Let's say that a graded subalgebra $K^\bullet \subset H^\bullet(M)$ is a Lagrangian subalgebra if we have an isomorphism of graded vector spaces with bilinear forms $$ H^\bullet(M) \simeq K^\bullet \oplus (K^{n-\bullet})^*$$ where the left hand side has the bilinear form coming from Poincare duality, and the right hand side has the sum of the tautological bilinear forms $$ \tau_i : K^i \oplus (K^{n-i})^* \times K^{n-i} \oplus (K^i)^* \to \mathbb{R}$$ given by $$ \tau_i((x,\phi), (y,\psi)) = \psi(x) + (-1)^{i(n-i)}\phi(y) $$

This terminology is meant to make an analogy with the case of a symplectic vector space $(V,\omega)$, where a subspace $L \subset V$ is Lagrangian if $(V,\omega) \simeq (L \oplus L^*, \tau)$ with $\tau$ the tautological alternating form.

The question is simply

  • When does $H^*(M)$ admit a Lagrangian subalgebra? Is there a simple criterion?

More generally I wonder if this notion has been studied under some other name, and if there is a structure theory classifying such subalgebras in cases when they do exist.

Examples

If $M=S^n$ then the trivial subalgebra $K = \mathbb{R}$ is the unique Lagrangian subalgebra.

If $M$ is an oriented surface of genus $g$, then using standard generators $\{ a_i, b_i \}_{i=1\ldots g}$ for $H^1(M)$, the algebra generated by $a_1, \ldots, a_g$ is a Lagrangian subalgebra. More generally one can take the algebra generated by any Lagrangian subspace of the symplectic vector space $H^1(M)$.

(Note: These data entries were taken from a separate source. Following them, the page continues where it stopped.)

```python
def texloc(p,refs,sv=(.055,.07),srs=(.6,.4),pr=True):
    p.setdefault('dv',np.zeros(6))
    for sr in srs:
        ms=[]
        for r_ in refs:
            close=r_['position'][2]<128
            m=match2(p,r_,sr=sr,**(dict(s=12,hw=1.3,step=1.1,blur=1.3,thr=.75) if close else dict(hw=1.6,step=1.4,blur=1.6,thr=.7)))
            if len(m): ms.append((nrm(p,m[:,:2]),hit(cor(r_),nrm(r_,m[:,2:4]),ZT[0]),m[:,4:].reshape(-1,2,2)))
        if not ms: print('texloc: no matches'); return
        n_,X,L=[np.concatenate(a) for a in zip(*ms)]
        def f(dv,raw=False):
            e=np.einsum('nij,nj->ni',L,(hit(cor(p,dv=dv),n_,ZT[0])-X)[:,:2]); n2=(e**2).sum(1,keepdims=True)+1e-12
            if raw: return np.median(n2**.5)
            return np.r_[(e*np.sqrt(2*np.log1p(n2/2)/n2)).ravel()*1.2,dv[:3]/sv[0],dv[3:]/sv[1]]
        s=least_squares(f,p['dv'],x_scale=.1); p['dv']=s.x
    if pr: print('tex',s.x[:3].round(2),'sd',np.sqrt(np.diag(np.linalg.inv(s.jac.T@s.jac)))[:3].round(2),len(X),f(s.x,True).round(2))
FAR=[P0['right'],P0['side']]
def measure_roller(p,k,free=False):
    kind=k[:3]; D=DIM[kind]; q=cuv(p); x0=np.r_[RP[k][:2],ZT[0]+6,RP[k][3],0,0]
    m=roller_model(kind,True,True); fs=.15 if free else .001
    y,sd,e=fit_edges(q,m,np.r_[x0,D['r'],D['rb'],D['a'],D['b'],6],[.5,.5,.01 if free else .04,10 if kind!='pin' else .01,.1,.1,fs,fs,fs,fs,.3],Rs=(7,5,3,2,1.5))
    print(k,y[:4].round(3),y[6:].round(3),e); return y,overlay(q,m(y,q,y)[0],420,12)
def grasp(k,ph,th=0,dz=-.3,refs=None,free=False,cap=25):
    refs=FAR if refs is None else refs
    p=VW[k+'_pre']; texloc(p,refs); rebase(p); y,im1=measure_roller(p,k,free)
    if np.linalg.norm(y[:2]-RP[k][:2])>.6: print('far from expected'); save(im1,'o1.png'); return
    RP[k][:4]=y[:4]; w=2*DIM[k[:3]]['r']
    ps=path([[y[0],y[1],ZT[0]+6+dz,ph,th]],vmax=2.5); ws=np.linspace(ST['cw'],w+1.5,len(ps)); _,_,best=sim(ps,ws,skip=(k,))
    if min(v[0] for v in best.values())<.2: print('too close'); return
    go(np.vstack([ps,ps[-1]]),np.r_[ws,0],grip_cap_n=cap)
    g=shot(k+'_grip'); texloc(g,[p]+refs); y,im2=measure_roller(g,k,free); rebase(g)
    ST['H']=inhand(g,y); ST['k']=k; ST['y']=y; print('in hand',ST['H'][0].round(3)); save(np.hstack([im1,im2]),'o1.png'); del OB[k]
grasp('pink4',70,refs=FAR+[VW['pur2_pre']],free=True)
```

If $M = \mathbb{CP}^2$, or more generally if $M$ has dimension $2k$ and $H^k(M)$ is odd-dimensional, then there is no Lagrangian subalgebra. This is because a Lagrangian subalgebra would give an isomorphism $H^k(M)$ with the even-dimensional space $K^k \oplus (K^k)^*$.

Motivation

Lagrangian subalgebras seem to correspond to subcomplexes with interesting topological properties.

For example, suppose $\iota : X \hookrightarrow M$ is a subcomplex "representing" a Lagrangian subalgebra of $H^\bullet(M)$ in the sense that there is an exact sequence $$ 0 \to K^\bullet \hookrightarrow H^\bullet(M) \xrightarrow{\iota^*} H^\bullet(X) \to 0 $$ with $K^\bullet$ a Lagrangian subalgebra.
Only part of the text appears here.